2. It creates more awareness.
“Rising tides raise all ships.”
There’s nothing better than having your competition educating the market on your behalf. They are spending money creating awareness just as you are. When their customers churn, they’ll come to you first. And the nice part about that is that your competitor has already invested most of the time and resources educating that customer on the implications of the pain they are facing. What’s better than that?
I said in my book that it is a lot easier to sell to a prospect who is using a competitor than to sell to a prospect who is using nothing. Why is that? It’s because a prospect using a competitor is already sold on the problem they have. In fact, they believe the problem is so painful that they have already researched and invested in a solution. All you need to do to bring them onboard is show them that you have a better mousetrap.
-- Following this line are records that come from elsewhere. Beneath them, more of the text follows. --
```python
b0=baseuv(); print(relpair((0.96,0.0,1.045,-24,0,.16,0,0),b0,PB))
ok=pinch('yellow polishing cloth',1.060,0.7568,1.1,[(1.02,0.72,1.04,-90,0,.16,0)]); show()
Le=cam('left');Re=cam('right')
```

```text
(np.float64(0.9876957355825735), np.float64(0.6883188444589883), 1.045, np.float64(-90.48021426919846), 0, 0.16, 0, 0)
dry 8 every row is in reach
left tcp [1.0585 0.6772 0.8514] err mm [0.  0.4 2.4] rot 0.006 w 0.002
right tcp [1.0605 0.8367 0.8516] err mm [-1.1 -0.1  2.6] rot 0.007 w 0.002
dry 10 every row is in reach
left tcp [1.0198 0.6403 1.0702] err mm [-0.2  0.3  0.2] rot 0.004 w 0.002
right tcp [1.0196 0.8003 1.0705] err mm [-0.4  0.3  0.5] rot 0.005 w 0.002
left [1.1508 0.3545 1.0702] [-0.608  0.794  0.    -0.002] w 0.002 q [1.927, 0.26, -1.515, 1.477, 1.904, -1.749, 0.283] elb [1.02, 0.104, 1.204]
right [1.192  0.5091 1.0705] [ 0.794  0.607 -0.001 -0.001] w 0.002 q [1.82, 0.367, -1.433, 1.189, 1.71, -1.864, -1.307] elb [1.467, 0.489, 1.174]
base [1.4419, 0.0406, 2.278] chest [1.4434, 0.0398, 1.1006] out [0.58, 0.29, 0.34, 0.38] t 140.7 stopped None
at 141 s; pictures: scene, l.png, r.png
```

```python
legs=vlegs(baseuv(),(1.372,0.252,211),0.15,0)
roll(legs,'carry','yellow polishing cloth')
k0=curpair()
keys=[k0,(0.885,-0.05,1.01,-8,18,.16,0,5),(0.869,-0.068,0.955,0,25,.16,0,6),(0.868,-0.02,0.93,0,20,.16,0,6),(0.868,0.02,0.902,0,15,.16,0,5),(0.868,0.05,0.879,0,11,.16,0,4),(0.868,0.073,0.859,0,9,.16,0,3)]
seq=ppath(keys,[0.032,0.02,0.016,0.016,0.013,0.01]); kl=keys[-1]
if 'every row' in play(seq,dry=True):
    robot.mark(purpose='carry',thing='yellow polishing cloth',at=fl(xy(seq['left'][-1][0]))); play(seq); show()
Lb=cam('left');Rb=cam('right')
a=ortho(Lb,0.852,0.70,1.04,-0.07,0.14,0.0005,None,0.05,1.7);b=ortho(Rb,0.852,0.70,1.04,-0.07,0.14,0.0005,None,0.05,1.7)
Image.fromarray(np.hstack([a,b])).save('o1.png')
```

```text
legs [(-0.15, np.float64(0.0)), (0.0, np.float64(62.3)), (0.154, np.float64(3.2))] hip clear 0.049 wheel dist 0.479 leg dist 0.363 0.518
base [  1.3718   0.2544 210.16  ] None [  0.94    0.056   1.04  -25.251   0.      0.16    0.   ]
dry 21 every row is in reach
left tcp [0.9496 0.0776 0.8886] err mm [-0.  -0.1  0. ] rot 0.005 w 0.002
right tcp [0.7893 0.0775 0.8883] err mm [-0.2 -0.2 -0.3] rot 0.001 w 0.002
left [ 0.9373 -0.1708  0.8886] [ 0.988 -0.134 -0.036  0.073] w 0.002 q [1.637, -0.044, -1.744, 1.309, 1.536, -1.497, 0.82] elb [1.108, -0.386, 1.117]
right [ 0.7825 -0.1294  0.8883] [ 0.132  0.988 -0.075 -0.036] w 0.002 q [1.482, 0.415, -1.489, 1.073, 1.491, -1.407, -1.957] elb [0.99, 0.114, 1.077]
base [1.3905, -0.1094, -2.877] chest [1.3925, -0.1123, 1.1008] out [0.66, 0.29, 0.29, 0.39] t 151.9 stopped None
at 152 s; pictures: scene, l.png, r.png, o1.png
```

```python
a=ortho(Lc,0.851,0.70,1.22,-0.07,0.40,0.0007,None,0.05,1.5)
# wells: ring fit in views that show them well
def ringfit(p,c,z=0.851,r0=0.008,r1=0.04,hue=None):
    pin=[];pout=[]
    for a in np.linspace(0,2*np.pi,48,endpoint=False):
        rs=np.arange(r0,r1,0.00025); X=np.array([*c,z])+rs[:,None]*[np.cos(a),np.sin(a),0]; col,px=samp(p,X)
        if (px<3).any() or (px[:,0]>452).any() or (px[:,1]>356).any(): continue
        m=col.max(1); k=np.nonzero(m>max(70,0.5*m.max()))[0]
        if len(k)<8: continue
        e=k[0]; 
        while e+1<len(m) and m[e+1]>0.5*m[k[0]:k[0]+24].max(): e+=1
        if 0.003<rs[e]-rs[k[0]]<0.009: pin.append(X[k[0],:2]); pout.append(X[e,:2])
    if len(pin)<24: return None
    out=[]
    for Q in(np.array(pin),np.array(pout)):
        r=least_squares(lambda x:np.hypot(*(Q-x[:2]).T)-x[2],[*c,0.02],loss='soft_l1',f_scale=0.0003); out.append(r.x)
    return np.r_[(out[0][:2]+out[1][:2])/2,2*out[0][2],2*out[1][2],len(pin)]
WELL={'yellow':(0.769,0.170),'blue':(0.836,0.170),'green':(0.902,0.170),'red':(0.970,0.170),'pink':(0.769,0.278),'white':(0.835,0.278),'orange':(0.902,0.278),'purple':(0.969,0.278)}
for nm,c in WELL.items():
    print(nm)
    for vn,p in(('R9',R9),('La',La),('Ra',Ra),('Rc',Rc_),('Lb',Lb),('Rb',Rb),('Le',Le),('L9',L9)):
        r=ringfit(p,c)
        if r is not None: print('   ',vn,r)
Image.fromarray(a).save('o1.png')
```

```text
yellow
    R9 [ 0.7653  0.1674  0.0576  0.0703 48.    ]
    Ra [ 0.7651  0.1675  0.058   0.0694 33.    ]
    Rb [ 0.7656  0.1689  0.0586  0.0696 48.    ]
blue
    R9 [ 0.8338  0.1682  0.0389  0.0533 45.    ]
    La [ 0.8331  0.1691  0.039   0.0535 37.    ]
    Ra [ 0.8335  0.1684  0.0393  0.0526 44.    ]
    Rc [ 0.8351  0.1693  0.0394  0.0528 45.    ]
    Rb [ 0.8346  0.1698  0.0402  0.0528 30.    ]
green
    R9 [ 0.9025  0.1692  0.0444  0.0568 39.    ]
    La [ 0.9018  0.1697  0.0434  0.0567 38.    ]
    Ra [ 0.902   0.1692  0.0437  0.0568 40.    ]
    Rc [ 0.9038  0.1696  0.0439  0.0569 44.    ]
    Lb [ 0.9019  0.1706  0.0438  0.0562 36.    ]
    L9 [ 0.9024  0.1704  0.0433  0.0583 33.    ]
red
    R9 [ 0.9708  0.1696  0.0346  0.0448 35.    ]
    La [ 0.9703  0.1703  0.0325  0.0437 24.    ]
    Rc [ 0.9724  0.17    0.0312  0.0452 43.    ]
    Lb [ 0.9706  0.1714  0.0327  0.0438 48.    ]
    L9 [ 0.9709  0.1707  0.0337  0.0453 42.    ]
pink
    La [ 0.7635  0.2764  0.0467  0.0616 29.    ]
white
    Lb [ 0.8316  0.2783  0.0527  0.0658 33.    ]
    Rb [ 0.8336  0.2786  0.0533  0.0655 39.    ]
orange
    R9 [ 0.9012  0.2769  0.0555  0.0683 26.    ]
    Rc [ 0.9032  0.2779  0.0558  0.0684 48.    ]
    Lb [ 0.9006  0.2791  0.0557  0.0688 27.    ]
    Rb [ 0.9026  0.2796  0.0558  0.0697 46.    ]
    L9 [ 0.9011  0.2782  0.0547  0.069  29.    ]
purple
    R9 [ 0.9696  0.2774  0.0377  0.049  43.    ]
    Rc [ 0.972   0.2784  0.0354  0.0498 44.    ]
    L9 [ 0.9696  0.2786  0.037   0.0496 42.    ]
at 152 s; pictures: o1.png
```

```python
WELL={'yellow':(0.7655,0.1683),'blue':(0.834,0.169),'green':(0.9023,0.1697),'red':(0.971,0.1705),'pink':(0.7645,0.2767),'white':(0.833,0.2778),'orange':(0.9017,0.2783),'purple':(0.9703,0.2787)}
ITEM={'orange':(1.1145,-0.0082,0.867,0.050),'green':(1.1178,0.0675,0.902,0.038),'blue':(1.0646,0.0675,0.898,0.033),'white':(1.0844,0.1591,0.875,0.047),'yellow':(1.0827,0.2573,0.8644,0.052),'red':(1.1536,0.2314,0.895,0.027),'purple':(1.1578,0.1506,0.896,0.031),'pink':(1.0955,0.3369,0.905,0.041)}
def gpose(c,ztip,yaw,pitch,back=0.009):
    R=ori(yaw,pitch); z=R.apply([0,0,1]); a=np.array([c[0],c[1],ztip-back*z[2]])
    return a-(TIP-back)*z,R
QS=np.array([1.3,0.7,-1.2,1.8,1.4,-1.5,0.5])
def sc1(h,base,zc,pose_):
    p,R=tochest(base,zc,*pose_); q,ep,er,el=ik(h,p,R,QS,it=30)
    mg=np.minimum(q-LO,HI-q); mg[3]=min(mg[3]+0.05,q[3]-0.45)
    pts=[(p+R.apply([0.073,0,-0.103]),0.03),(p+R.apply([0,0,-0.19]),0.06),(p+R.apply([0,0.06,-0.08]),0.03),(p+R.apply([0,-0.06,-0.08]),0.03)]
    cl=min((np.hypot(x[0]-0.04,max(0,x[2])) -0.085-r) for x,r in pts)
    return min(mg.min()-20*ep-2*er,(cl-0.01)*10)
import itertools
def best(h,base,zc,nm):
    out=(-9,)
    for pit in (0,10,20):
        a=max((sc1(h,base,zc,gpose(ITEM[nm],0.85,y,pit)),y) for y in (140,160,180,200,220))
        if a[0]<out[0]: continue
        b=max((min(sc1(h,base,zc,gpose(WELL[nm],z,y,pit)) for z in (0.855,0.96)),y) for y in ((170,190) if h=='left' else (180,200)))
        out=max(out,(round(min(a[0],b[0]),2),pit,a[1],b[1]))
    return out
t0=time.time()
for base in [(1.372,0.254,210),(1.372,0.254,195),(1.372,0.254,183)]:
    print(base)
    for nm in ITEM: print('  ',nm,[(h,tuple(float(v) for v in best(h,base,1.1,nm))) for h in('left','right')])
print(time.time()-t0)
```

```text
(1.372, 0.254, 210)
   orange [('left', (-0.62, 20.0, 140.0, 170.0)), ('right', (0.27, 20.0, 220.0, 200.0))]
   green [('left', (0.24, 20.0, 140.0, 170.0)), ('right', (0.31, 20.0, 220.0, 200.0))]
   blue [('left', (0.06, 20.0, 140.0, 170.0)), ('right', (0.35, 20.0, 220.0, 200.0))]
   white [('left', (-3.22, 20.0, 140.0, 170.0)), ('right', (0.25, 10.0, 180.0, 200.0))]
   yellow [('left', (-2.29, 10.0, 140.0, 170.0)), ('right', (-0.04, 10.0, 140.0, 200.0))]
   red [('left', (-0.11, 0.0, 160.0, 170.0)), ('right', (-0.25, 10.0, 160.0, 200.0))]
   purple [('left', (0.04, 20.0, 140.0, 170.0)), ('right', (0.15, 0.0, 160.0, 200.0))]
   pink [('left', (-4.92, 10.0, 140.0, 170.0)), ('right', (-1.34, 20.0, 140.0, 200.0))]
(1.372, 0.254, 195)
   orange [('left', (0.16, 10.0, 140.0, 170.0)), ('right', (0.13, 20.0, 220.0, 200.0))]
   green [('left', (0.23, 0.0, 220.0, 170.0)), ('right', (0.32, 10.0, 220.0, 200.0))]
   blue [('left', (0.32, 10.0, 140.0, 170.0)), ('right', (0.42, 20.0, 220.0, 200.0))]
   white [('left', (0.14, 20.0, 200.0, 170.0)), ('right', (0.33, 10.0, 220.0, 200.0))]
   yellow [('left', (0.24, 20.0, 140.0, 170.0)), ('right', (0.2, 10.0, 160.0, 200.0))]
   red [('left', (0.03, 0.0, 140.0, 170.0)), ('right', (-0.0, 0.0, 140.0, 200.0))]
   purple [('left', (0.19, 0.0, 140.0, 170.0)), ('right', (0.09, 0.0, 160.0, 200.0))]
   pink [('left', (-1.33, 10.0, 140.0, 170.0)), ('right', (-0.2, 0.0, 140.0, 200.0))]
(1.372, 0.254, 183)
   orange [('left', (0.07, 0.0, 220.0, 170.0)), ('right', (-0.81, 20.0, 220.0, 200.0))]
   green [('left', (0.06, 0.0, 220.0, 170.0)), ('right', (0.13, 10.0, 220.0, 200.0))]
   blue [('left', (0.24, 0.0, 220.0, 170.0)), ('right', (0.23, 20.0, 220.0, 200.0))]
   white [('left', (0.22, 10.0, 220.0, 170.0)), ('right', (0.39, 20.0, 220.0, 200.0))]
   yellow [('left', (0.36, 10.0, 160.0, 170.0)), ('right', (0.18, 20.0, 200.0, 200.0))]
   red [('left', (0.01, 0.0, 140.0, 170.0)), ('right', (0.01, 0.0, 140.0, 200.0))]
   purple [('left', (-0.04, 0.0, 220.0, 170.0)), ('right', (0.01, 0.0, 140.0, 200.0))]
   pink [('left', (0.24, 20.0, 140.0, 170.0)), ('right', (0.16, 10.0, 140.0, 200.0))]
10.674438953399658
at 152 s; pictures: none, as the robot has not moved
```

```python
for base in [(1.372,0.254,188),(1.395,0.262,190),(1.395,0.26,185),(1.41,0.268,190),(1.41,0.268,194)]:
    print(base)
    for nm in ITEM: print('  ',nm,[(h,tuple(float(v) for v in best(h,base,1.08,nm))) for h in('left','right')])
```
A prospect who is doing nothing needs you to show them the mousetrap, but they also need you to show them why they even need a mousetrap to begin with. And with that there is a whole layer of education and selling that needs to take place. Trust me when I say this: it is much easier to lose to inertia than it is to lose to a competitor. Your competitors can be your best sources of lead generation. Especially the bad ones.
3. It drives innovation.
Monopoly players don’t have incentive to change or drive innovation. In a competitive market, speed and differentiation are everything. Just as Tom Brady and Peyton Manning will always be grateful to one another for making the other athlete better, the same is true for competitors in software companies.
Something counterintuitive but interesting you will find is that a lot of outdoor markets come together – even with several competitors – because they know that by situating themselves amongst one another, they are far more likely to drive more traffic to themselves. In this way, having competition is actually beneficial to the company’s bottom line. Go to Philadelphia for example and you will find two rival cheesesteak shops, Pat’s and Geno’s, right next door to one another. Do they hate each other? No. Why? Because they’re both so legendary, that most patrons will come just to try both or to get in whichever line is shorter. It’s a win-win.
4. It keeps employers honest.
In a monopoly, employers can kind of do whatever they want and get away with it. They can also treat their employees however they want with minimal risk. It’s not like those employees are going to walk off to a competitor and take everything they know with them.
The same is obviously not true in competitive markets. In a competitive market, there is an onus for a company to act ethically. Word gets around quickly. If one company is not good to its customers, the customers will talk to each other and they will leave to a competitor. This means that the company must do right by its customers.
But the company must also do right by its employees. While there are non-compete agreements out there, they are generally un-enforceable. So if a company does not treat its employees well, it risks the very real possibility that the employees will just go off to the competitor.
With all of these advantages to competition that I mentioned, are there any that I missed?